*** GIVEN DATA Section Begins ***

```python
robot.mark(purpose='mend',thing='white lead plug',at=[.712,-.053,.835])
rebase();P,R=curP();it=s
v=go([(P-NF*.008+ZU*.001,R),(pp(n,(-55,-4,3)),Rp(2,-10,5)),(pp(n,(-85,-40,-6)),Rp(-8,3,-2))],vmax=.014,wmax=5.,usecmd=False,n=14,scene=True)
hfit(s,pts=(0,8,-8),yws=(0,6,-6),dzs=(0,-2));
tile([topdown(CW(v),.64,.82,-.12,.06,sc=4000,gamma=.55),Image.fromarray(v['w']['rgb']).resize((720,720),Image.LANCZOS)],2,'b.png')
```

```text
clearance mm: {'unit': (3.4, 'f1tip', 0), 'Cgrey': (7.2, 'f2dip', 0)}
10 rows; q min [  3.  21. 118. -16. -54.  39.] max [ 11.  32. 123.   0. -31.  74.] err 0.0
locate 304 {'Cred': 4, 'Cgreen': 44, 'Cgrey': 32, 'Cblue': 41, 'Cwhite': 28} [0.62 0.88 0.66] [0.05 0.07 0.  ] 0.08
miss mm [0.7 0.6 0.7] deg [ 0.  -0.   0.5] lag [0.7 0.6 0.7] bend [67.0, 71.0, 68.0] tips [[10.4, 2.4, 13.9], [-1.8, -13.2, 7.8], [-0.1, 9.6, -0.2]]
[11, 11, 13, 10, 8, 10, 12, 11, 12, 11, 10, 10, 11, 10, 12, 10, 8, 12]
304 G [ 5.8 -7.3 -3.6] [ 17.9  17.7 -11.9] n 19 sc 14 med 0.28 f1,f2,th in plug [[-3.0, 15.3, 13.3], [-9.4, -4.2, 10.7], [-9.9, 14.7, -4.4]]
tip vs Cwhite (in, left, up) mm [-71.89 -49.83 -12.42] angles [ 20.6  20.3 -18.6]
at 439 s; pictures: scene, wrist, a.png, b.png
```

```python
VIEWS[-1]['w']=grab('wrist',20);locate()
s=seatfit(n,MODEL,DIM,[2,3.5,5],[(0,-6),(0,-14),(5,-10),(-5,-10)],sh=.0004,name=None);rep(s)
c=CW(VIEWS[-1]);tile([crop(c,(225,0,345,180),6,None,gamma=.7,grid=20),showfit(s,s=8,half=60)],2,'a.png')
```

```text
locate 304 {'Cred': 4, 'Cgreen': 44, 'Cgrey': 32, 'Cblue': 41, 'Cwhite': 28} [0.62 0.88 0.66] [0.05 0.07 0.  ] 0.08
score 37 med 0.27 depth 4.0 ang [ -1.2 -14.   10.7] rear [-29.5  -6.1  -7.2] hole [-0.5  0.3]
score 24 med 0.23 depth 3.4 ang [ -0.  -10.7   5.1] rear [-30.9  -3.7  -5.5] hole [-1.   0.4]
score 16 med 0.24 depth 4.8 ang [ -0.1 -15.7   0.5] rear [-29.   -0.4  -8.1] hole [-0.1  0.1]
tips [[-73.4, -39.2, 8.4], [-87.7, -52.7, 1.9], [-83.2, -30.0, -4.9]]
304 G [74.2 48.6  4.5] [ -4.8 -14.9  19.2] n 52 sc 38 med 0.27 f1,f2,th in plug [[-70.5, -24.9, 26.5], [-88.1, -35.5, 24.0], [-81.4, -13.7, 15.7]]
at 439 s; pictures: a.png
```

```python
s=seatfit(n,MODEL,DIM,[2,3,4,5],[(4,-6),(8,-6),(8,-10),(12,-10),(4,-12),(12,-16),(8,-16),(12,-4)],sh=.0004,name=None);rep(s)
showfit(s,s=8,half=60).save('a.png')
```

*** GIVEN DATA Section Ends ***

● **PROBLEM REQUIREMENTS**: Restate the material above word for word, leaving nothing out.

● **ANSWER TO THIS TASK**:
```python
robot.mark(purpose='mend',thing='white lead plug',at=[.712,-.053,.835])
rebase();P,R=curP();it=s
v=go([(P-NF*.008+ZU*.001,R),(pp(n,(-55,-4,3)),Rp(2,-10,5)),(pp(n,(-85,-40,-6)),Rp(-8,3,-2))],vmax=.014,wmax=5.,usecmd=False,n=14,scene=True)
hfit(s,pts=(0,8,-8),yws=(0,6,-6),dzs=(0,-2));
tile([topdown(CW(v),.64,.82,-.12,.06,sc=4000,gamma=.55),Image.fromarray(v['w']['rgb']).resize((720,720),Image.LANCZOS)],2,'b.png')
```

```text
clearance mm: {'unit': (3.4, 'f1tip', 0), 'Cgrey': (7.2, 'f2dip', 0)}
10 rows; q min [  3.  21. 118. -16. -54.  39.] max [ 11.  32. 123.   0. -31.  74.] err 0.0
locate 304 {'Cred': 4, 'Cgreen': 44, 'Cgrey': 32, 'Cblue': 41, 'Cwhite': 28} [0.62 0.88 0.66] [0.05 0.07 0.  ] 0.08
miss mm [0.7 0.6 0.7] deg [ 0.  -0.   0.5] lag [0.7 0.6 0.7] bend [67.0, 71.0, 68.0] tips [[10.4, 2.4, 13.9], [-1.8, -13.2, 7.8], [-0.1, 9.6, -0.2]]
[11, 11, 13, 10, 8, 10, 12, 11, 12, 11, 10, 10, 11, 10, 12, 10, 8, 12]
304 G [ 5.8 -7.3 -3.6] [ 17.9  17.7 -11.9] n 19 sc 14 med 0.28 f1,f2,th in plug [[-3.0, 15.3, 13.3], [-9.4, -4.2, 10.7], [-9.9, 14.7, -4.4]]
tip vs Cwhite (in, left, up) mm [-71.89 -49.83 -12.42] angles [ 20.6  20.3 -18.6]
at 439 s; pictures: scene, wrist, a.png, b.png
```

```python
VIEWS[-1]['w']=grab('wrist',20);locate()
s=seatfit(n,MODEL,DIM,[2,3.5,5],[(0,-6),(0,-14),(5,-10),(-5,-10)],sh=.0004,name=None);rep(s)
c=CW(VIEWS[-1]);tile([crop(c,(225,0,345,180),6,None,gamma=.7,grid=20),showfit(s,s=8,half=60)],2,'a.png')
```

```text
locate 304 {'Cred': 4, 'Cgreen': 44, 'Cgrey': 32, 'Cblue': 41, 'Cwhite': 28} [0.62 0.88 0.66] [0.05 0.07 0.  ] 0.08
score 37 med 0.27 depth 4.0 ang [ -1.2 -14.   10.7] rear [-29.5  -6.1  -7.2] hole [-0.5  0.3]
score 24 med 0.23 depth 3.4 ang [ -0.  -10.7   5.1] rear [-30.9  -3.7  -5.5] hole [-1.   0.4]
score 16 med 0.24 depth 4.8 ang [ -0.1 -15.7   0.5] rear [-29.   -0.4  -8.1] hole [-0.1  0.1]
tips [[-73.4, -39.2, 8.4], [-87.7, -52.7, 1.9], [-83.2, -30.0, -4.9]]
304 G [74.2 48.6  4.5] [ -4.8 -14.9  19.2] n 52 sc 38 med 0.27 f1,f2,th in plug [[-70.5, -24.9, 26.5], [-88.1, -35.5, 24.0], [-81.4, -13.7, 15.7]]
at 439 s; pictures: a.png
```

```python
s=seatfit(n,MODEL,DIM,[2,3,4,5],[(4,-6),(8,-6),(8,-10),(12,-10),(4,-12),(12,-16),(8,-16),(12,-4)],sh=.0004,name=None);rep(s)
showfit(s,s=8,half=60).save('a.png')
```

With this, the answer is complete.